New Windshield Improves Vehicle Interior Cabin Noise and Articulation Index

Sound and Vibration, Dec 2003 by Lu, Jun, Pyper, Jay

Acoustics plays an ever-increasing role in the automotive industry, particularly in the quest for a quieter passenger cabin. Consumers equate quiet with quality, as shown in the J.D. Power and Associates 2002 Vehicle Acoustics Study, and the OEM that can provide a quieter passenger cabin will gain a competitive edge in the marketplace.

One new factor contributing to consumer demand for quieter vehicles is the increasing use of telematics within the vehicle including voice-activated technology and cell phones. It is now important that OEMs examine all possible ways to reduce road and wind noise as well as structure-borne noise penetrating the cabin to levels where the human ear can easily and comfortably hear speech.

The intelligibility of speech is defined as the accuracy with which a normal listener can understand a spoken word or phrase. Speech has a dynamic range of about 30 dB in each 1/3-octave band from 200 to 6000 Hz, and the long-term rms overall sound pressure level at the speaker's lips is about 65 dB. The Articulation Index (AI) is a measure of speech intelligibility in continuous noise. It ranges from 0 to 1, corresponding to 0% and 100% intelligibility, respectively. AI determines a ratio between the received speech signal and the level of interfering noise. Speech intelligibility is based on this signal-to-noise ratio, which is determined by calculations within 18 1/3-octave bands or other appropriate methods described in ANSI S3.5. A higher ratio indicates greater speech intelligibility. For example, AI of 0.3 or below is considered unsatisfactory; 0.5 to 0.6 is satisfactory; and greater than 0.8 is excellent.

Within every acoustic environment, there is always a certain degree of ambient background noise present that interferes with the speech signal. This reduces the signal-to-noise ratio and the receiver must significantly concentrate on the speech in order to hear it with any degree of accuracy. Therefore, reducing noise entering the cabin that is contributing to ambient noise would be beneficial in enhancing speech intelligibility.

While many vehicle manufacturers inelude noise-reducing structures and packages in the production phase of the vehicle, a pervasive weak link in Noise Vibration and Harshness (NVH) solutions for vehicles is the glass. In particular, the vehicle's windshield. Previous efforts of the automotive industry to improve cabin NVH have rarely focused on designing the windshield for improved interior acoustics.

Acoustic energy can be transmitted rather easily through the vehicle's windshield compared with other passenger compartment boundaries. At high operating speeds, strong aerodynamic pressure fluctuations around the windshield cause the glass surface to radiate noise to the vehicle's interior. In addition, impinging airflows on panel edges and bends in the vehicle's exterior can generate acoustic noise with subsequent transmission to the vehicle interior. The transmission of airborne noise generated by adjacent moving vehicles and structure-borne noise created by structural vibrations of the car body contribute to the noise transmission of windshields. Given this information, automotive glazing now becomes a primary focus as a transmission path to the vehicle interior for road and wind noise, external airborne noise and structure-borne noise.
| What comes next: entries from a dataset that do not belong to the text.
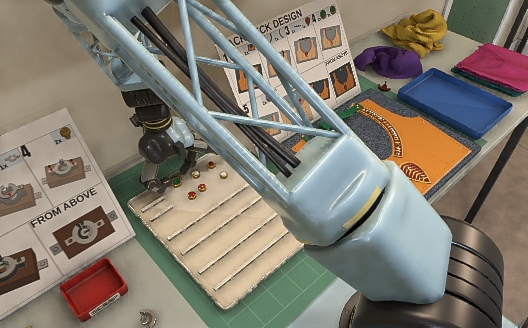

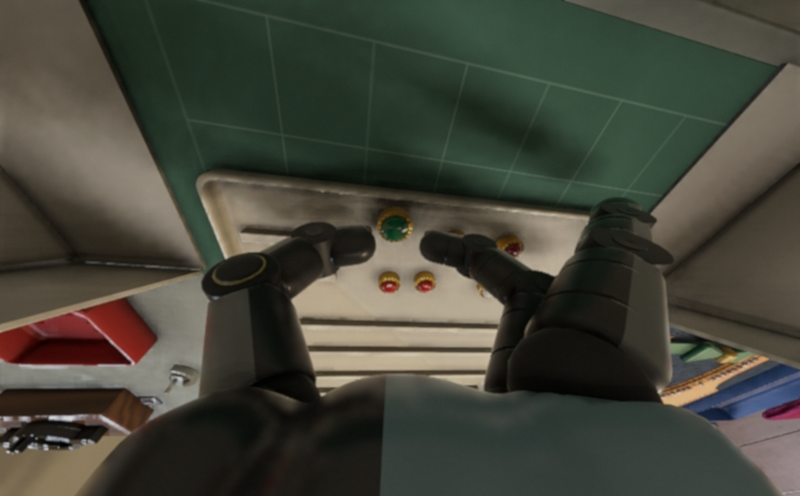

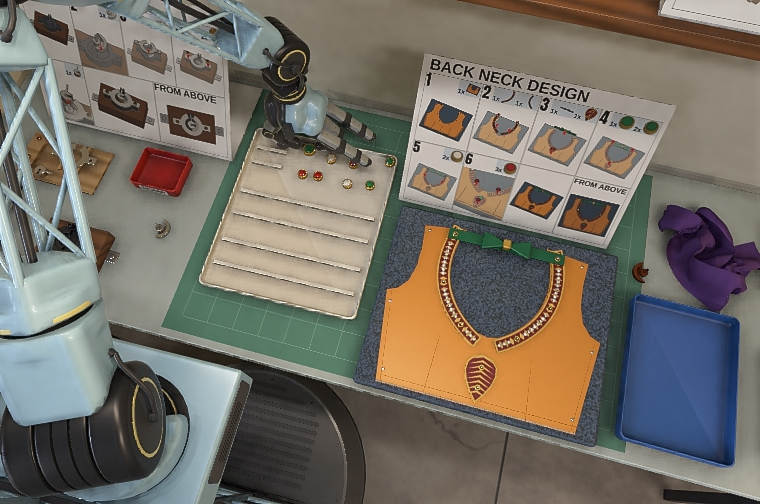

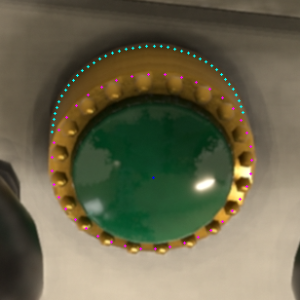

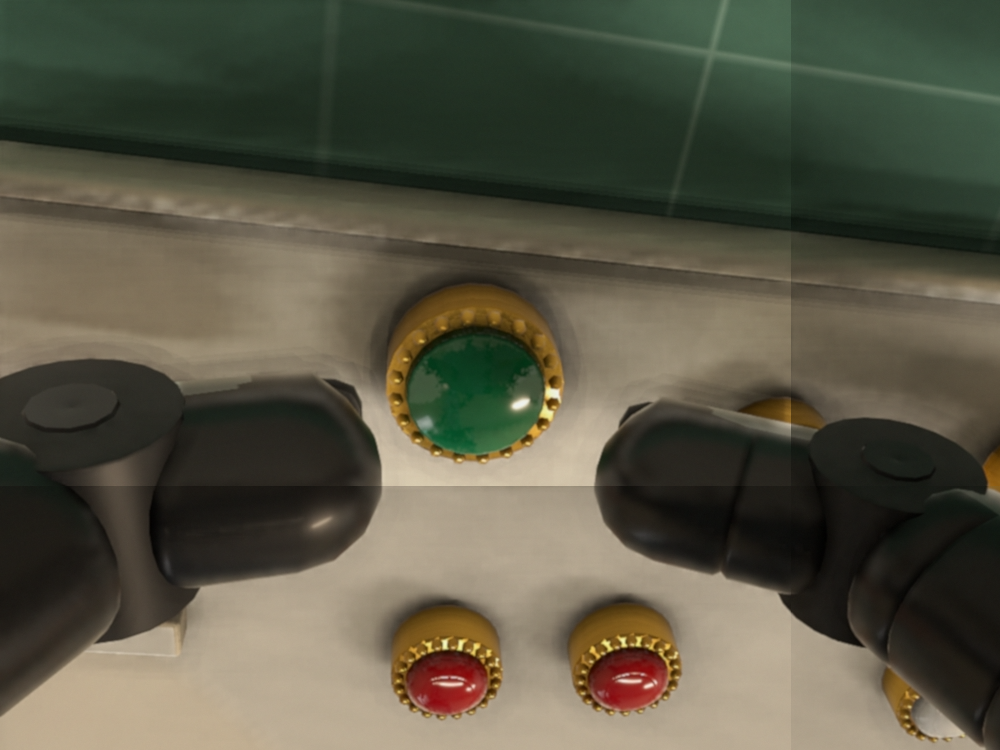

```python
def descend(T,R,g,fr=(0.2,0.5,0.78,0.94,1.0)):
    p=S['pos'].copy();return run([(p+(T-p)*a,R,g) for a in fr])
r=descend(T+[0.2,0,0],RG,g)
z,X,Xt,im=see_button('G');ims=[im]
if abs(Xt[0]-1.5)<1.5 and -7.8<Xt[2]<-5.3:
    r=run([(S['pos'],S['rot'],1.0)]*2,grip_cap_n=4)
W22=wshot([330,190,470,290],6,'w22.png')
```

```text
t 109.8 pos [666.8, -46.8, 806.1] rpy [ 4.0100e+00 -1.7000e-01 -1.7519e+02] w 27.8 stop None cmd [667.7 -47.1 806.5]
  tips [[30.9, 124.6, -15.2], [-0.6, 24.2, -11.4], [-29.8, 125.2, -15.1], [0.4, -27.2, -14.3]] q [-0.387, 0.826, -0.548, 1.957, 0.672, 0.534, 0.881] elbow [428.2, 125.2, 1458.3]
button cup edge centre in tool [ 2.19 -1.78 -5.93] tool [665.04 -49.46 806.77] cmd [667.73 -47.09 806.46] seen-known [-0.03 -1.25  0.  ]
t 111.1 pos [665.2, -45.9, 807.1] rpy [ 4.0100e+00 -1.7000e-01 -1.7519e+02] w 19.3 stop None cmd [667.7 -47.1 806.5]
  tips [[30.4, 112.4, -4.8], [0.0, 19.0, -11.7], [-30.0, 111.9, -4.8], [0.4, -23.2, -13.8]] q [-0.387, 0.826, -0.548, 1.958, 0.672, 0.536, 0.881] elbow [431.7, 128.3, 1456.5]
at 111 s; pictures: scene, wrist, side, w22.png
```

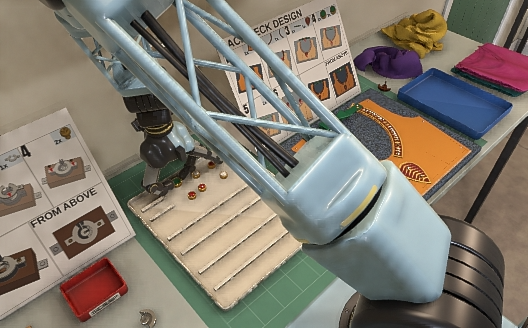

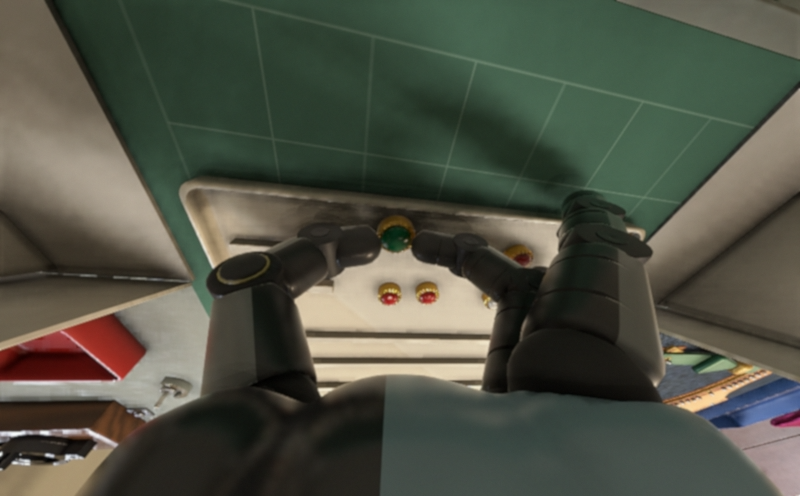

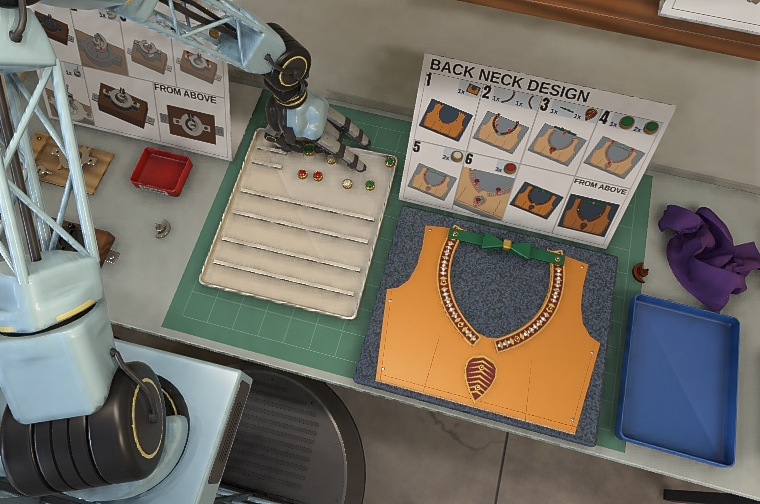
The standard laminated glass windshield was first introduced for the safety benefit of providing occupant retention in the event of a crash. It also has proven vibration damping characteristics. Laminated glass consists of a 'sandwich' of a tough, polyvinyl butyral (PVB) interlayer bonded between two sheets of glass under heat and pressure. The PVB interlayer damps vibrations in the glass and, in automotive applications, produces a significant reduction in road and wind noise. Remarkably thin, the 'sandwich' ranges between 3.8 to 5.2 mm in thickness, depending upon its application, and weighs about 11% less than tempered glass of similar thickness. This weight reduction becomes important in overall vehicle design given OEMs' concern with vehicle weight.

The typical approach for an acoustics solution with glass is to increase the thickness of the glass. Yet, this approach provides limited benefits in terms of attenuating cabin noise and is not a viable solution based on the weight and fuel economy concerns of the automotive industry. With the increasing demand for even quieter automotive interiors without adding weight to the vehicle, there is a strong demand for improved control of NVU via the windshield through product design at equivalent or lesser weight than that of standard windshields.

The acoustic performance of tempered glass and standard windshields made with PVB can be characterized by the Sound Transmission Loss (STL). The STL of tempered glass alone of varying thickness corresponds to the basic sound transmission behavior of a sound barrier with the response at low frequencies being determined by the panel's static stiffness. Since glass reacts best to excitation frequencies that match its natural frequencies, the low internal damping of tempered glass produces resonances that dramatically decrease STL. Sound transmission follows the mass law of acoustics above the resonant frequencies and is dictated by the mass or surface density of glass. In this mass-controlled region, the transmission loss increases approximately 6 dB by doubling its surface density or frequency.